Leprosy patients are at risk of cardiac autonomic neuropathy. Solanki et al observed a high prevalence of abnormally prolonged QTc with female preponderance in middle-aged leprosy patients having predominantly multibacillary bacteriological profile. Leprosy imposed six times risk for prolonged QTc as great as that for the age- and gender-matched healthy controls. QTc value, a feature of cardiac autonomic neuropathy, did not correlate with age, duration, or clinical profile for leprosy and peripheral neuropathy.7

Treu et al showed lepromatous leprosy causes severe microvascular dysfunction and significant alterations in capillary structure.8 Since microvascular dysfunction is a systemic process that occurs similarly in the entire body,9 it is possible to consider that the impairment of microvascular function observed in the skin microvasculature also occurs in the coronary microcirculation, which results in heart failure.
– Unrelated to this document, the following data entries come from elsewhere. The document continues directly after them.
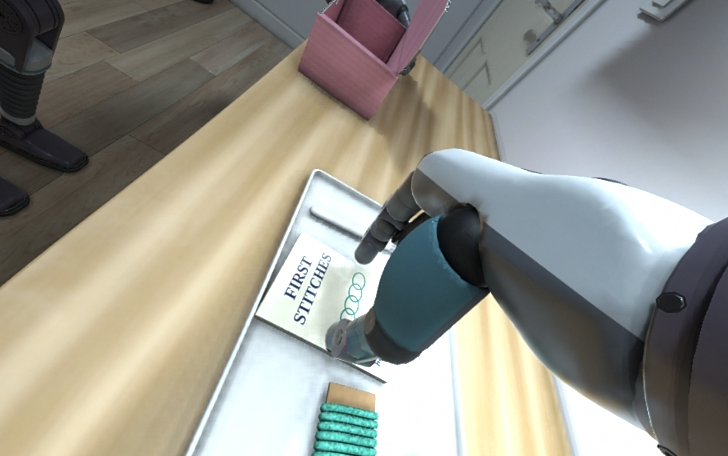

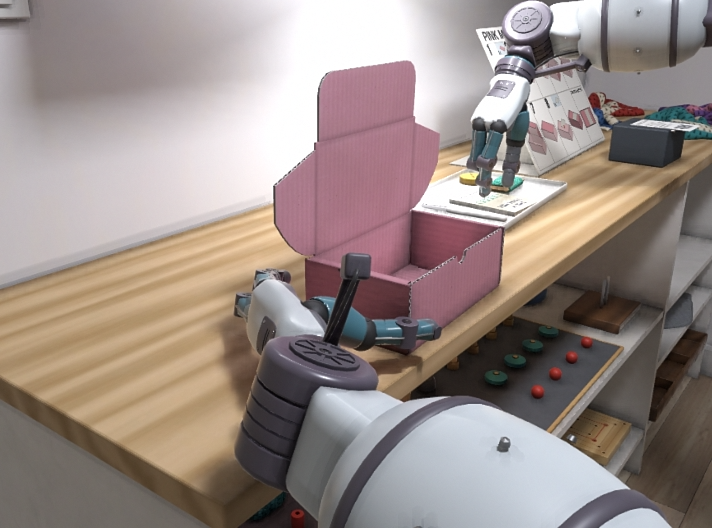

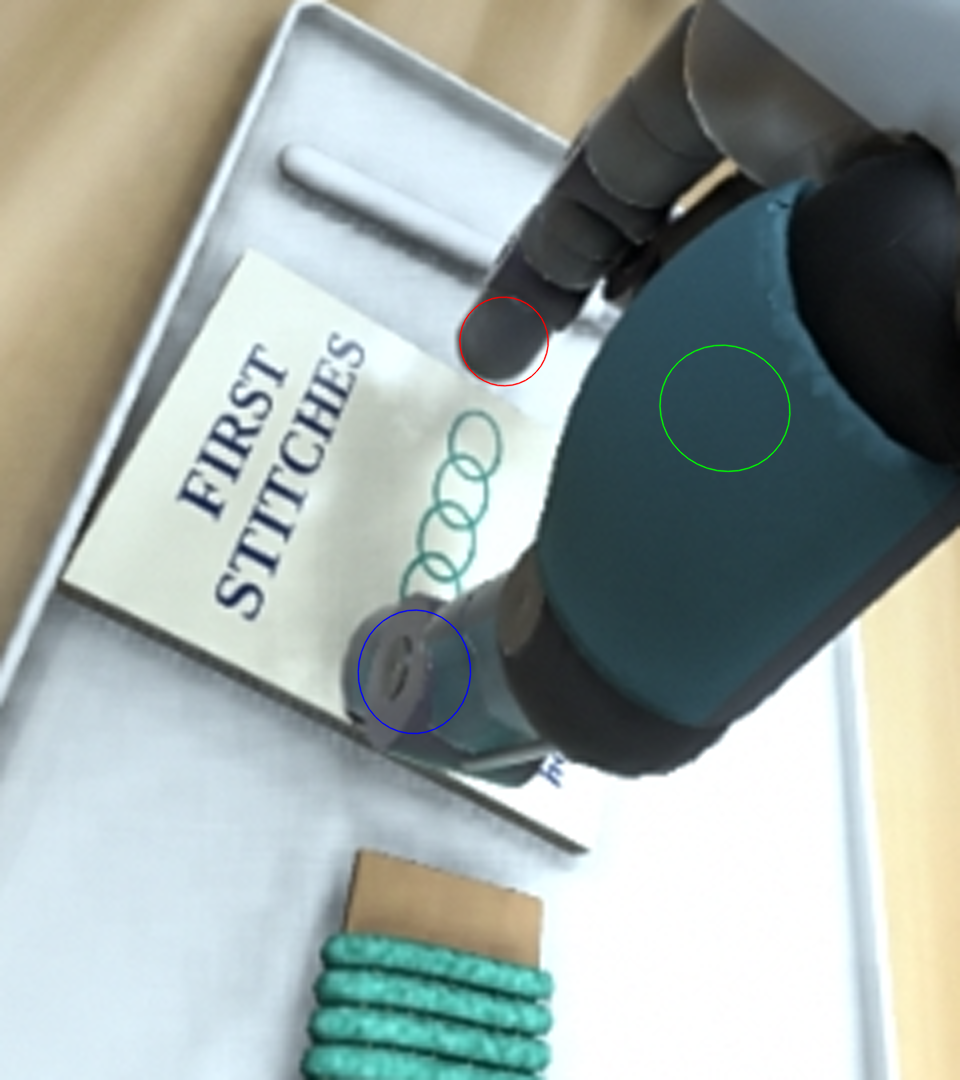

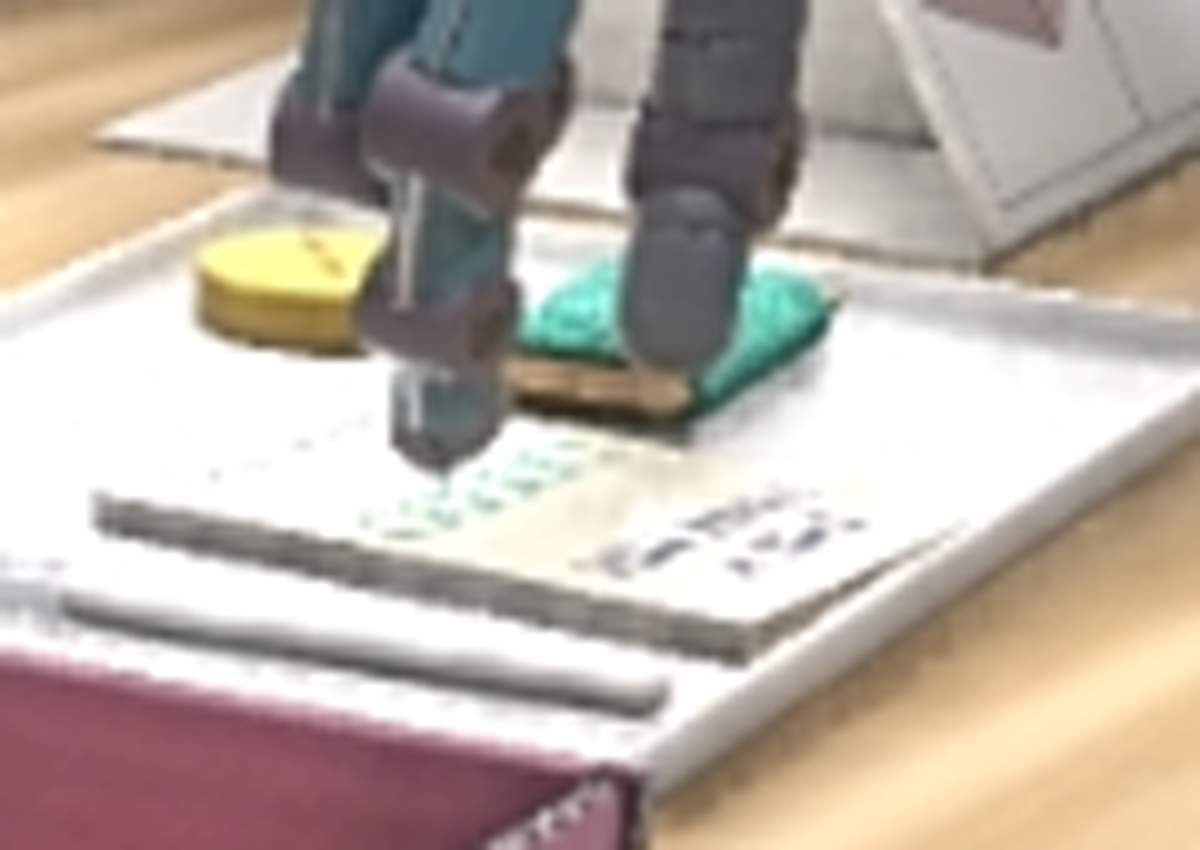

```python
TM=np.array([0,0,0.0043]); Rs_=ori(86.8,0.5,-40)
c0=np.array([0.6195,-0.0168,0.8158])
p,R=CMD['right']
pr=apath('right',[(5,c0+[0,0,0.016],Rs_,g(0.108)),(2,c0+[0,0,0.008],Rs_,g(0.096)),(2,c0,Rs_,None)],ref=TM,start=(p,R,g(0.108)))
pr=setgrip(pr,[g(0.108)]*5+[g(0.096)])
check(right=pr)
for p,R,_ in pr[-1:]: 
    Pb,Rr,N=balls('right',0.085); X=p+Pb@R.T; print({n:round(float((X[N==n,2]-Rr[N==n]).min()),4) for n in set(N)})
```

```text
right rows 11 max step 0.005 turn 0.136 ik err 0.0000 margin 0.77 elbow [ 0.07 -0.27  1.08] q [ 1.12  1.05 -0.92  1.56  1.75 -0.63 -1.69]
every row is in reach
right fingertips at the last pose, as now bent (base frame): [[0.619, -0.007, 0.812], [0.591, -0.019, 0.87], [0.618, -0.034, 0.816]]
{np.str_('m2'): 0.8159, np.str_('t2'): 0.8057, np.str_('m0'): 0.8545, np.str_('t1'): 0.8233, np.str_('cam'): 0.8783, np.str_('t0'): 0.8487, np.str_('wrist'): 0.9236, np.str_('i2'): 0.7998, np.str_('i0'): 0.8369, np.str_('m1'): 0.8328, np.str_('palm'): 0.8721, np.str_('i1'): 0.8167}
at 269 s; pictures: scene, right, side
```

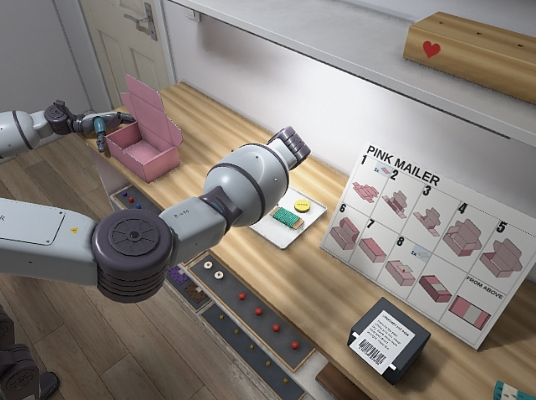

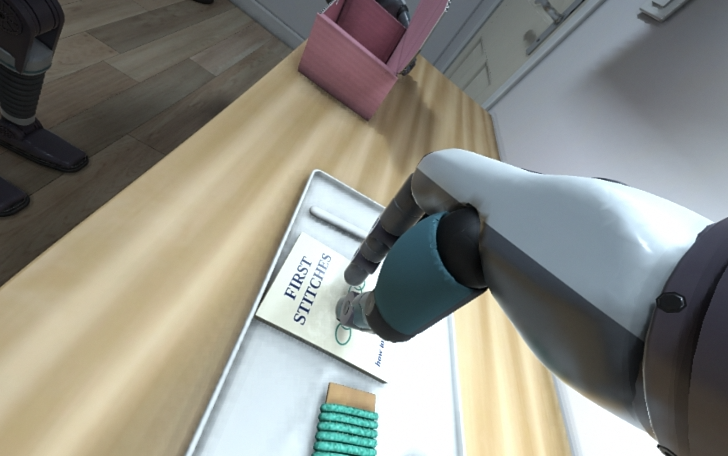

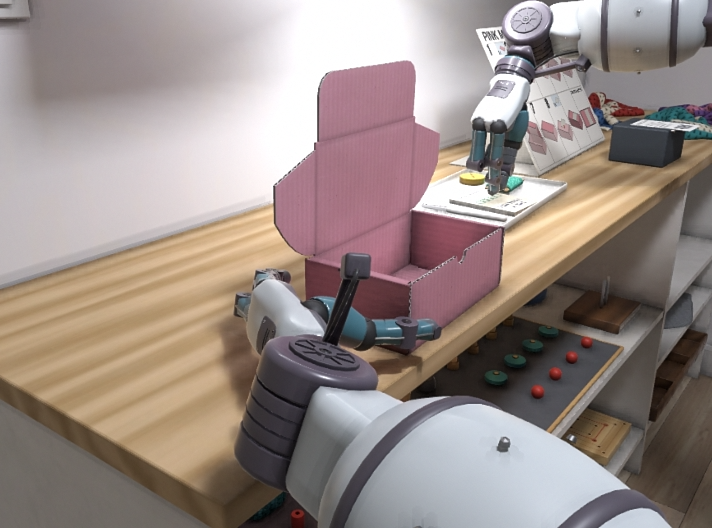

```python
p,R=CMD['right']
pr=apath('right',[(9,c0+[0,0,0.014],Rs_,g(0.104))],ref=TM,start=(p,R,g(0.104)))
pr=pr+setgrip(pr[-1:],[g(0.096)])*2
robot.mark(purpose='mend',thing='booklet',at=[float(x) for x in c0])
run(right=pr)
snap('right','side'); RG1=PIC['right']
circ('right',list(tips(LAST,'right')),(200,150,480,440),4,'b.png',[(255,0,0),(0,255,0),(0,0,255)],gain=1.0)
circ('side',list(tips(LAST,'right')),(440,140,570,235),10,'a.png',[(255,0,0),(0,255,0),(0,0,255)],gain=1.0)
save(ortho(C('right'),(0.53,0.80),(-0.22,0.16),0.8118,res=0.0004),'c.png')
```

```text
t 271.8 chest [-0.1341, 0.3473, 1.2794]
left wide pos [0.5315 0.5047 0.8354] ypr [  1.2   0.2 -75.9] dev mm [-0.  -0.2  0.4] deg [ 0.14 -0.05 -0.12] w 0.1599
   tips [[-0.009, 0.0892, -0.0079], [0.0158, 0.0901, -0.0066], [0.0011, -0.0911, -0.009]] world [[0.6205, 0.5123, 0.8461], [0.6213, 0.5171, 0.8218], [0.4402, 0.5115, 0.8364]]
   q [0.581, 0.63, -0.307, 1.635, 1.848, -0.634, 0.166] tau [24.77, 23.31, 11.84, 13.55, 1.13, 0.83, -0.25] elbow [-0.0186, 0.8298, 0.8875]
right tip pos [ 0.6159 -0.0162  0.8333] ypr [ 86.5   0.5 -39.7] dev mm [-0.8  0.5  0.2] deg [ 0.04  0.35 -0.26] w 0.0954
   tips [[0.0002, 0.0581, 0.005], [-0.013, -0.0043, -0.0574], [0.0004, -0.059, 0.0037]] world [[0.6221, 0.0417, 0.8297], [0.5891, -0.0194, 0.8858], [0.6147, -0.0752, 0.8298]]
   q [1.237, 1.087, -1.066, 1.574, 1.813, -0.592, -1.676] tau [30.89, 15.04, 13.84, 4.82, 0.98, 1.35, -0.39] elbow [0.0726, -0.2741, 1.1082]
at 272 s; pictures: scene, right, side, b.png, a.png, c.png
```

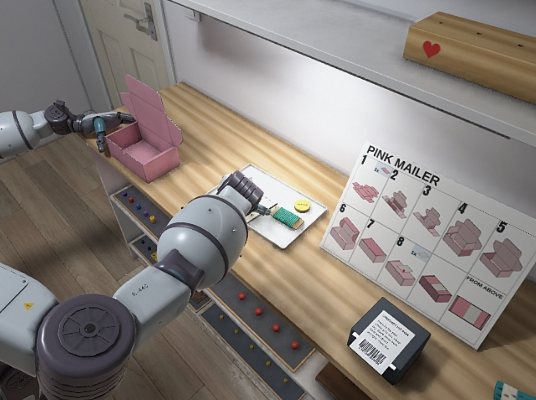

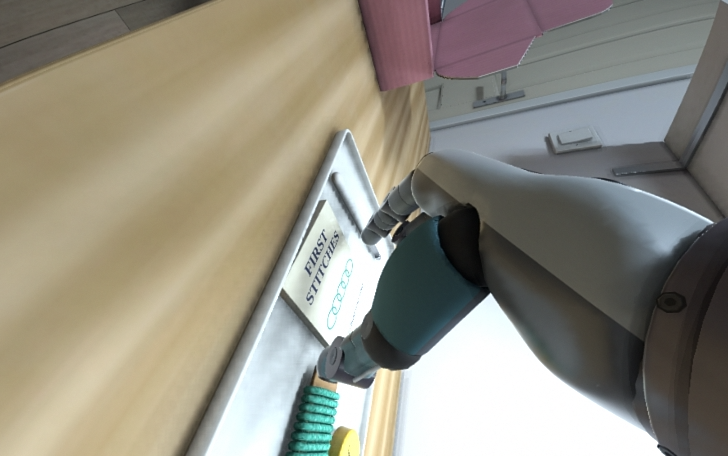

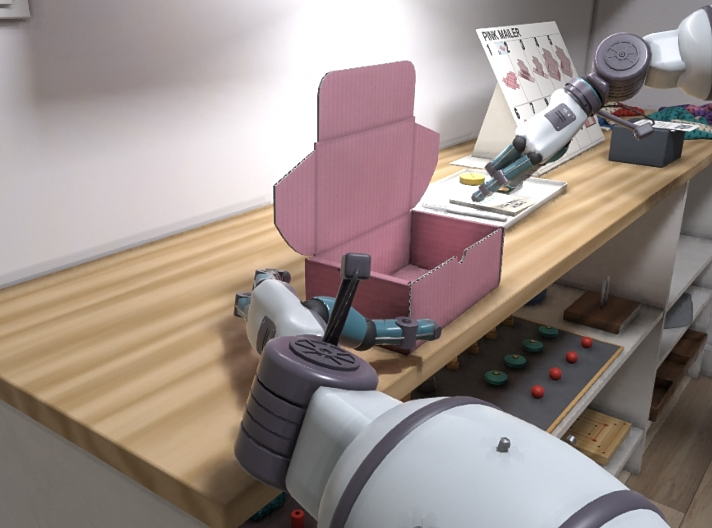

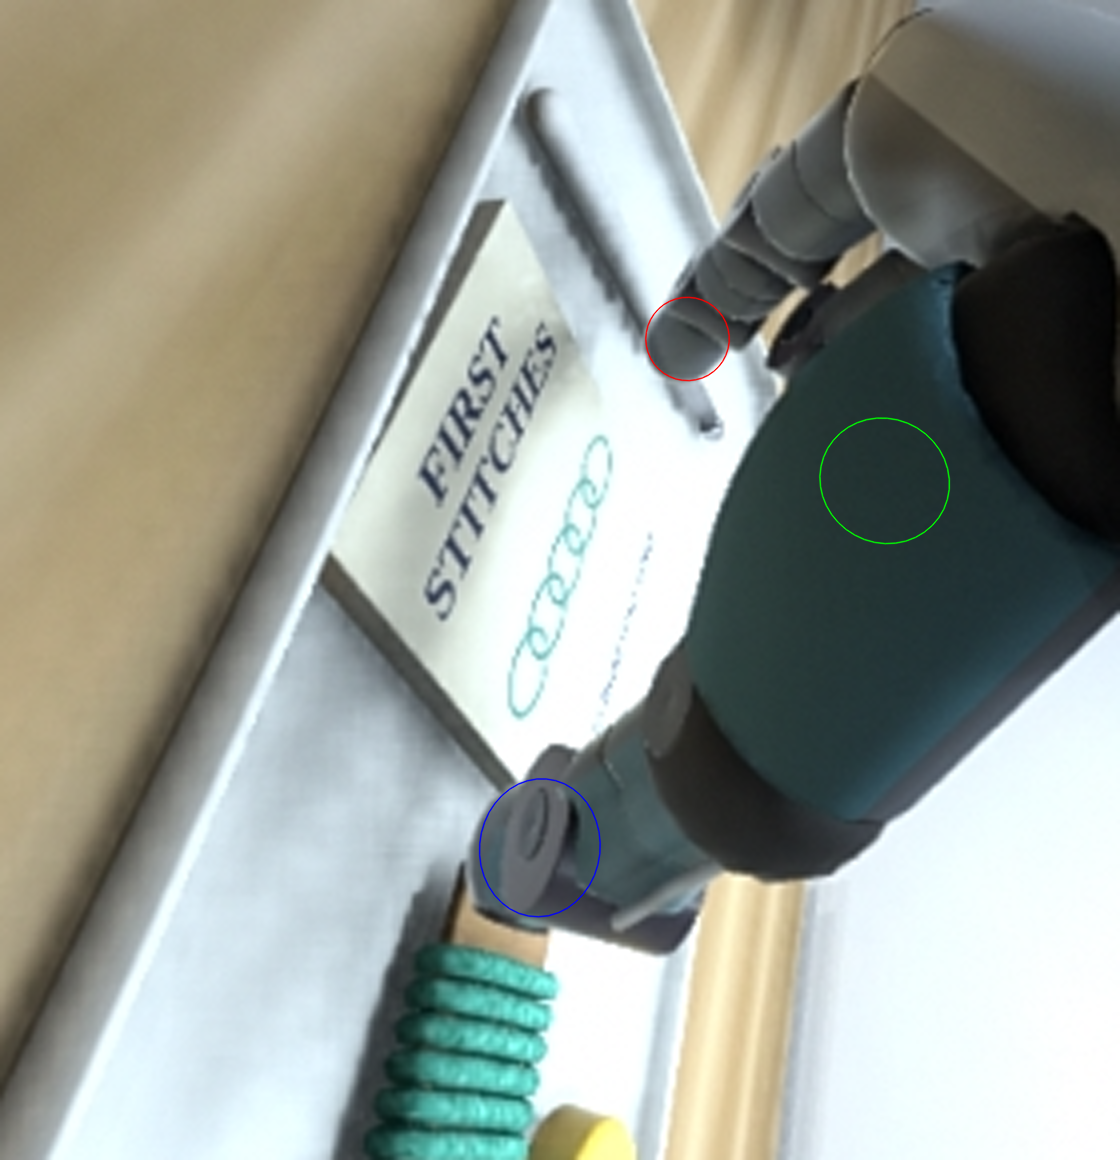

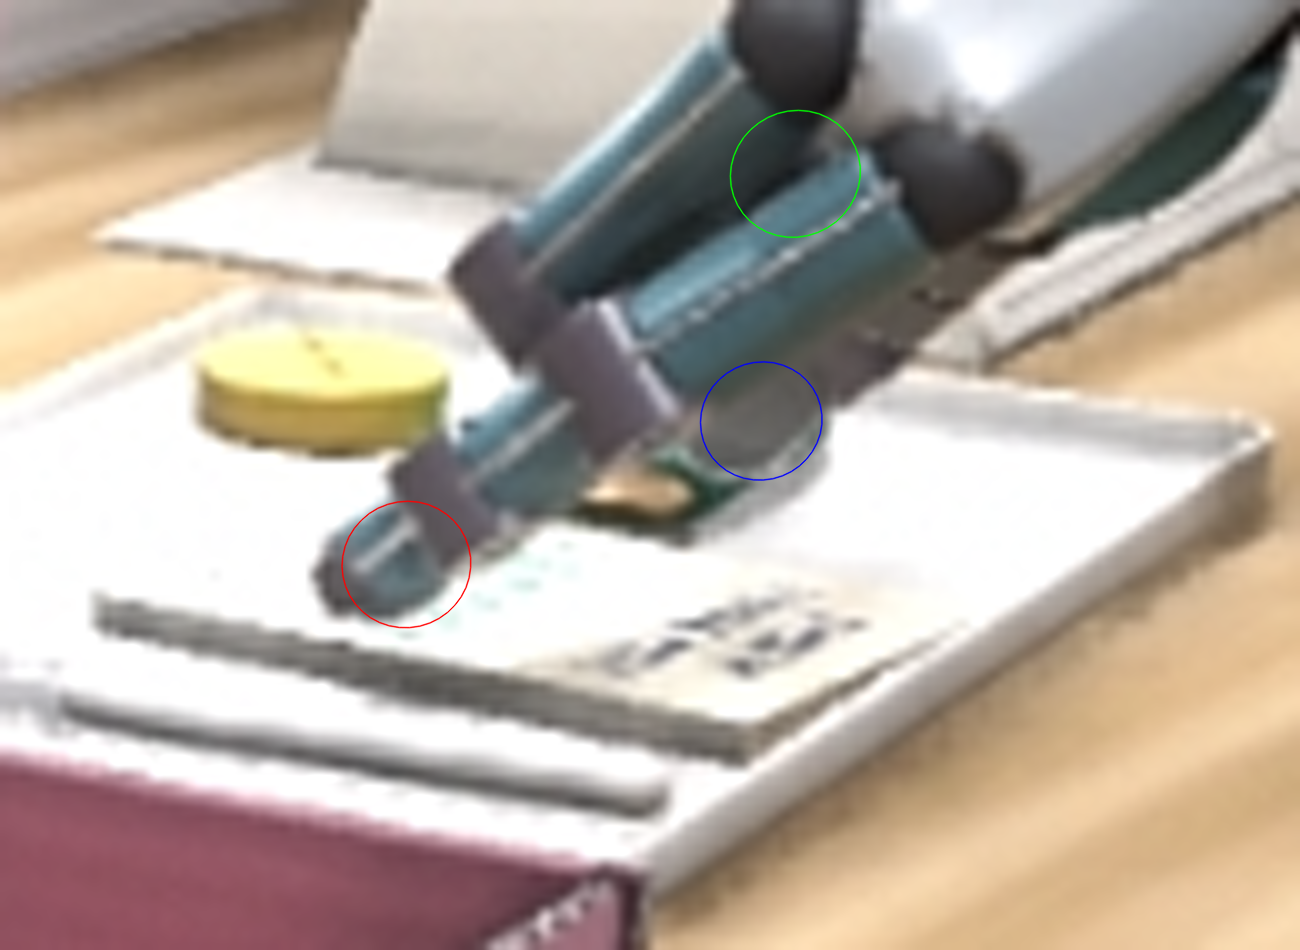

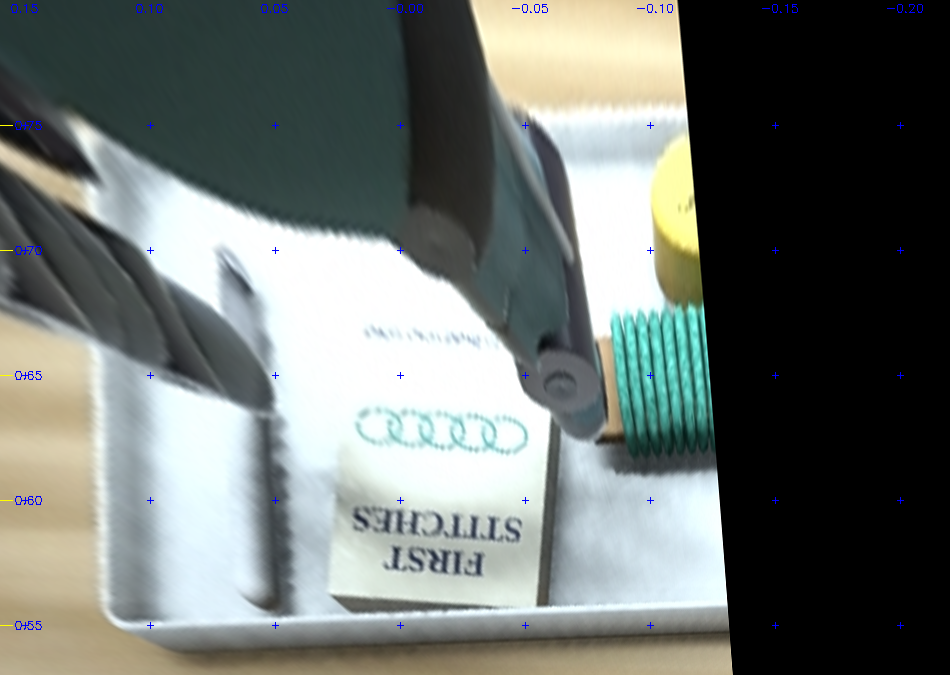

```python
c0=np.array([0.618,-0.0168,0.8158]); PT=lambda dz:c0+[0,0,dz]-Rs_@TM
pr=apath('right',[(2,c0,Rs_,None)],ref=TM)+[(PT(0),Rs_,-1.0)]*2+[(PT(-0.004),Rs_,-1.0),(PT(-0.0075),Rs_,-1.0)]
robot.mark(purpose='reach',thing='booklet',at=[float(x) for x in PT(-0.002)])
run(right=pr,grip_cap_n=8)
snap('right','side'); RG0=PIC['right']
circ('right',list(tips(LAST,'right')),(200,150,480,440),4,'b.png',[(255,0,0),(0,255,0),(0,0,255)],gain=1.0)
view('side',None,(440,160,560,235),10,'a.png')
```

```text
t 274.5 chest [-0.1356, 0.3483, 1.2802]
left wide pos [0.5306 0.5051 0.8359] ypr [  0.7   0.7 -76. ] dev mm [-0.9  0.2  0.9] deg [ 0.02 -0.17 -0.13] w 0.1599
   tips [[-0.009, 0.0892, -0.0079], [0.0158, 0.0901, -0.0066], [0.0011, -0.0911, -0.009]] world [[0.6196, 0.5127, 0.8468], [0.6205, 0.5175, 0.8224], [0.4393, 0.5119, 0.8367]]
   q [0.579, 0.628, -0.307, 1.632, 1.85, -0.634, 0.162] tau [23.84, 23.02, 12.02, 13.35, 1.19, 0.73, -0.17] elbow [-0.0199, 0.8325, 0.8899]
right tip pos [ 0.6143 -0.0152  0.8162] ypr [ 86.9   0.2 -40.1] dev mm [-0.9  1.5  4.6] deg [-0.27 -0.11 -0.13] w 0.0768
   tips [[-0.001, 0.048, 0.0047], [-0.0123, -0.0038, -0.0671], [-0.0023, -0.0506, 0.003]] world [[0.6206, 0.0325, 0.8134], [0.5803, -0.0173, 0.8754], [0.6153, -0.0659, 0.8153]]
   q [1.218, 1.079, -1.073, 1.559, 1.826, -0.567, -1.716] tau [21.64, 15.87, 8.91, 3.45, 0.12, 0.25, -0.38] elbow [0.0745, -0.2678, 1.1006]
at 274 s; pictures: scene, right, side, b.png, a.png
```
Though the coronaries are normal in this patient, a chronic microvascular dysfunction that has caused myocardial failure can be considered.

Conclusion

There have been only a few case reports of patients with leprosy presenting with heart failure, our case being one of them. Leprosy can have varied and rare presentations. This case highlights the cardiac failure as a part of multisystem involvement in Hansen’s disease. Treatment of dilated cardiomyopathy caused by leprosy is the same as standard heart failure therapy with no role of immunosuppressants and steroids.